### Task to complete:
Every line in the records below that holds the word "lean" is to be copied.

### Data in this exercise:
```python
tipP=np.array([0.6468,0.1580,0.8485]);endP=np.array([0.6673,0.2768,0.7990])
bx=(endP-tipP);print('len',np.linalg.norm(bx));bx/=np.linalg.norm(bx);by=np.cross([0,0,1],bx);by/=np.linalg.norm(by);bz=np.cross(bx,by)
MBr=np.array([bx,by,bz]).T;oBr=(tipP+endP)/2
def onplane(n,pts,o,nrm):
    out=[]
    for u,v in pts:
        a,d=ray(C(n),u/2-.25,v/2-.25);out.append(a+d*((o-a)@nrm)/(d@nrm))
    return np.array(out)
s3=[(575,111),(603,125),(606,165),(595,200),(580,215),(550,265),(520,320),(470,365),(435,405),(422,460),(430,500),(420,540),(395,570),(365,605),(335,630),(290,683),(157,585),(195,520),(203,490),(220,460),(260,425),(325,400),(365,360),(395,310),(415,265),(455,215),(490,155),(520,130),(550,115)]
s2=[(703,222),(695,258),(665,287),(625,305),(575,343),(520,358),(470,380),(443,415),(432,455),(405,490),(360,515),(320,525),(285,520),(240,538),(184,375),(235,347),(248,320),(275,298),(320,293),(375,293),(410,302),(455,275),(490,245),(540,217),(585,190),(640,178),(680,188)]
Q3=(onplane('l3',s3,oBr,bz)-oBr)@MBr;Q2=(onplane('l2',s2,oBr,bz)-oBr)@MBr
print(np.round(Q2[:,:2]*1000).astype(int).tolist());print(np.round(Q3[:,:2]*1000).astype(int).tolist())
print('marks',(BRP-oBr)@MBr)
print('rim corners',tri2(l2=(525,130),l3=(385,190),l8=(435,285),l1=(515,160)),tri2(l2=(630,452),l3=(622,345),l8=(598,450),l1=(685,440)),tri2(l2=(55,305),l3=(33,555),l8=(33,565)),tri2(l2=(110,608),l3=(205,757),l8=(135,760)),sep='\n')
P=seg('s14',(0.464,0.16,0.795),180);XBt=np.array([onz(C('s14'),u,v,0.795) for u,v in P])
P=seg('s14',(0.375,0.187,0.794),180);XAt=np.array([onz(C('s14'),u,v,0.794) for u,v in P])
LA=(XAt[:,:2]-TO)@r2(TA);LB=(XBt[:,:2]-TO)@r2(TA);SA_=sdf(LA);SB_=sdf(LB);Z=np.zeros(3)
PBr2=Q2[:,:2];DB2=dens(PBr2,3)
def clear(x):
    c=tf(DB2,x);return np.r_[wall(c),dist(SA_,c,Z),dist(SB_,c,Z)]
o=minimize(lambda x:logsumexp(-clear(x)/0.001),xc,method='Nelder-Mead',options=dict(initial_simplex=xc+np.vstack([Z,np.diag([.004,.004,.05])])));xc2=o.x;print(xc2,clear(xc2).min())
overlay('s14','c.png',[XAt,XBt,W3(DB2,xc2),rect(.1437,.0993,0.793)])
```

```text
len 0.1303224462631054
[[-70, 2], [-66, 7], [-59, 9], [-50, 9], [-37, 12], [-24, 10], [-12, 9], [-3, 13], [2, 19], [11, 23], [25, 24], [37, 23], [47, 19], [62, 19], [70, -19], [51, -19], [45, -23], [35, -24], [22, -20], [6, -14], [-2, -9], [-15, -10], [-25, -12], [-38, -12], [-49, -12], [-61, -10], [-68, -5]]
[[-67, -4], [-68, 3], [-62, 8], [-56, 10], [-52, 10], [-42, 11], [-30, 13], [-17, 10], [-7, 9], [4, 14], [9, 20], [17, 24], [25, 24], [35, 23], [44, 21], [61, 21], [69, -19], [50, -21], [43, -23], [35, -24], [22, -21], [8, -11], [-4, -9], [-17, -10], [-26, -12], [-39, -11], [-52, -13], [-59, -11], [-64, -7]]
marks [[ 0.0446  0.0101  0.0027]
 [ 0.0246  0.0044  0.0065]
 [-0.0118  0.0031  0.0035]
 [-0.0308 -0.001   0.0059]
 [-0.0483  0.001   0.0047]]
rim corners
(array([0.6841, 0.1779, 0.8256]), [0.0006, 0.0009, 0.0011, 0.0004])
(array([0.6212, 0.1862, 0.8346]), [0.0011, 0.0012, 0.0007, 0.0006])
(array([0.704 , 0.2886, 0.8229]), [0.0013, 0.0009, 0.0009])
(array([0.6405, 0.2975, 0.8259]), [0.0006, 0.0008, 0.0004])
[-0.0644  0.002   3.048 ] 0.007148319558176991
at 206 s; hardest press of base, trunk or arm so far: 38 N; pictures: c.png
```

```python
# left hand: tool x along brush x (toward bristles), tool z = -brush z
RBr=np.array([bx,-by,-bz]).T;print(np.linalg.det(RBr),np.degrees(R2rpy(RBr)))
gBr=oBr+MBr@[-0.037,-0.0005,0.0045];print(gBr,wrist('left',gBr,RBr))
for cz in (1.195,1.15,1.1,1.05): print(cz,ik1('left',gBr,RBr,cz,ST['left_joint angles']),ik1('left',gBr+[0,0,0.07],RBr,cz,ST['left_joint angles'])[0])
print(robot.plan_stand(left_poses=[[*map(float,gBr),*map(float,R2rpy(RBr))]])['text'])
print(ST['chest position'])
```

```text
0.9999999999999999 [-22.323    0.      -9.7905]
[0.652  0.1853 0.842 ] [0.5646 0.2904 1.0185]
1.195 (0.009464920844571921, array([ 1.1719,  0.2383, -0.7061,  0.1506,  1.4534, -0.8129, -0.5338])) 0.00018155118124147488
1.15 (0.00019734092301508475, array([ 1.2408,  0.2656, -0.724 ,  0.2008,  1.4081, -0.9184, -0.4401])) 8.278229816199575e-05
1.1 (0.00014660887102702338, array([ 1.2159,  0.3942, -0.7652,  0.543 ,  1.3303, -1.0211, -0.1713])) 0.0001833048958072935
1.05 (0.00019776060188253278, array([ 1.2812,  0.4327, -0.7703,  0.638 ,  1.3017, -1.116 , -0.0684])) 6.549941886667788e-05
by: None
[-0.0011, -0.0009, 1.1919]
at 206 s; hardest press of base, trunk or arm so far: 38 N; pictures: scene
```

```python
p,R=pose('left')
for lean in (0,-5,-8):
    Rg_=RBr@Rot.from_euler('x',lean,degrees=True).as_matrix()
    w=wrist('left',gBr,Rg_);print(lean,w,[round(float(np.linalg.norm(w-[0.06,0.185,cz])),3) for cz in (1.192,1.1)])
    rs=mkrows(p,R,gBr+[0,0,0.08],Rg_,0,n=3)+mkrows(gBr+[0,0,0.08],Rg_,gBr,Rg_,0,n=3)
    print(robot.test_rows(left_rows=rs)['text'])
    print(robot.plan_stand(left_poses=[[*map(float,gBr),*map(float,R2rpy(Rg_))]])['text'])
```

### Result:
for lean in (0,-5,-8):
    Rg_=RBr@Rot.from_euler('x',lean,degrees=True).as_matrix()
    w=wrist('left',gBr,Rg_);print(lean,w,[round(float(np.linalg.norm(w-[0.06,0.185,cz])),3) for cz in (1.192,1.1)])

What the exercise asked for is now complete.